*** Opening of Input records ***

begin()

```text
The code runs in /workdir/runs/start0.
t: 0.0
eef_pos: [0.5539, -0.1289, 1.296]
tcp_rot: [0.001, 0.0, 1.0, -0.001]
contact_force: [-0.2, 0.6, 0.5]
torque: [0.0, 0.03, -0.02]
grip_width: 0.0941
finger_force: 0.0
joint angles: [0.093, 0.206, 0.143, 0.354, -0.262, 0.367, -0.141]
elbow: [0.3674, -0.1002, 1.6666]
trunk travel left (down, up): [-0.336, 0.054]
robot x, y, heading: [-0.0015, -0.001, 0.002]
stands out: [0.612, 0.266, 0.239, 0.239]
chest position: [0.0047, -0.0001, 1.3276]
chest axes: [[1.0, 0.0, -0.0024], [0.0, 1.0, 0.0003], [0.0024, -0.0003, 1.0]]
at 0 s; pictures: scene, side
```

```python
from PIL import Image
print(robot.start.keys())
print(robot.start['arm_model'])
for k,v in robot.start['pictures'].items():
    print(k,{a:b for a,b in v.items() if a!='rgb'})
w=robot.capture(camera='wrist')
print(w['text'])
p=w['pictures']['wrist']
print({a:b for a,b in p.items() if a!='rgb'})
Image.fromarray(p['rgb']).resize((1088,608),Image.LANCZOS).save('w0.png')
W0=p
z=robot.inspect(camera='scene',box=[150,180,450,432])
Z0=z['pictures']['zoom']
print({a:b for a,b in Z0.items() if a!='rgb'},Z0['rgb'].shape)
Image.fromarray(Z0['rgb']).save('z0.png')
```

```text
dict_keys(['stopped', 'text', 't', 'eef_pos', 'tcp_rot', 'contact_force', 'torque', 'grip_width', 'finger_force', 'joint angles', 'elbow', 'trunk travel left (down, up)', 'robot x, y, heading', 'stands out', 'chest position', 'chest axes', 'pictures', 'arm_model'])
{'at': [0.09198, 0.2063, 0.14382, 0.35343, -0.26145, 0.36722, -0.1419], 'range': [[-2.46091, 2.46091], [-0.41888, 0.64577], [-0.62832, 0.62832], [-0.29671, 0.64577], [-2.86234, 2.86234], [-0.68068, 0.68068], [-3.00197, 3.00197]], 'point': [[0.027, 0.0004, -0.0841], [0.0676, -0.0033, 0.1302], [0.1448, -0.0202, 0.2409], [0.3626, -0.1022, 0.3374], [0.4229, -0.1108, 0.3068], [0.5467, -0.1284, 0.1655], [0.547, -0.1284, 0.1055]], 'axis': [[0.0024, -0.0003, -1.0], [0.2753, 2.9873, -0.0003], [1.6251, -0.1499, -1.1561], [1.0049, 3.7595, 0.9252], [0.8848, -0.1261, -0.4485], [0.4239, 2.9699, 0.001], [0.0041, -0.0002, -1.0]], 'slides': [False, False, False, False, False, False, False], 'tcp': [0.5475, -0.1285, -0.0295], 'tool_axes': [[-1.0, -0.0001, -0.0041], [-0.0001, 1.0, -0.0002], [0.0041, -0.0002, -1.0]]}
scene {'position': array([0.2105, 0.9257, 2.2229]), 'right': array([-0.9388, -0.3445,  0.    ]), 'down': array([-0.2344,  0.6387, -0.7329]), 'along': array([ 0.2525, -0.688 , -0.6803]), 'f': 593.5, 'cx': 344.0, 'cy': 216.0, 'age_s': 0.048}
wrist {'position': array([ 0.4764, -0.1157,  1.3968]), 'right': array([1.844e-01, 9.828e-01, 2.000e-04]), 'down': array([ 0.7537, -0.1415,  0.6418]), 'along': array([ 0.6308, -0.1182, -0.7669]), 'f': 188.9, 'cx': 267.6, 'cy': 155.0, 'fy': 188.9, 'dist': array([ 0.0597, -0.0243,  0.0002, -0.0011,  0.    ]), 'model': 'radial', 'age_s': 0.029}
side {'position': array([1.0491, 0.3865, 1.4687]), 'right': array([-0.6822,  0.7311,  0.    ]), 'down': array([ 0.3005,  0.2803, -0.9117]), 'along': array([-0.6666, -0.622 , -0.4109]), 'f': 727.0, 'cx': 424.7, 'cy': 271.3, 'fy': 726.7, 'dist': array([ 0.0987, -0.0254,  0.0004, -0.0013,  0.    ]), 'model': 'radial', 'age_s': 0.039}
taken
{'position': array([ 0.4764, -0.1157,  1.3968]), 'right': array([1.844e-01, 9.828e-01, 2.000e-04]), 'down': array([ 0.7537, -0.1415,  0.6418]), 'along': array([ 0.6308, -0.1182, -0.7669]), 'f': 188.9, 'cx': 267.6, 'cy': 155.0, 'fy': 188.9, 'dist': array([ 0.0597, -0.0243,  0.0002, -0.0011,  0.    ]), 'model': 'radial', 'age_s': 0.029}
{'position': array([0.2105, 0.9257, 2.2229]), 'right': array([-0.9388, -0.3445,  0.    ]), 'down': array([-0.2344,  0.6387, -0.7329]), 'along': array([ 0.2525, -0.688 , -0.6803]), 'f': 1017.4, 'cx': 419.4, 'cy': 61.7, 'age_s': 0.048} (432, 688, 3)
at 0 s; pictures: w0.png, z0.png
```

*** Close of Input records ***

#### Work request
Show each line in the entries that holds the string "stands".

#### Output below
stands out: [0.612, 0.266, 0.239, 0.239]
dict_keys(['stopped', 'text', 't', 'eef_pos', 'tcp_rot', 'contact_force', 'torque', 'grip_width', 'finger_force', 'joint angles', 'elbow', 'trunk travel left (down, up)', 'robot x, y, heading', 'stands out', 'chest position', 'chest axes', 'pictures', 'arm_model'])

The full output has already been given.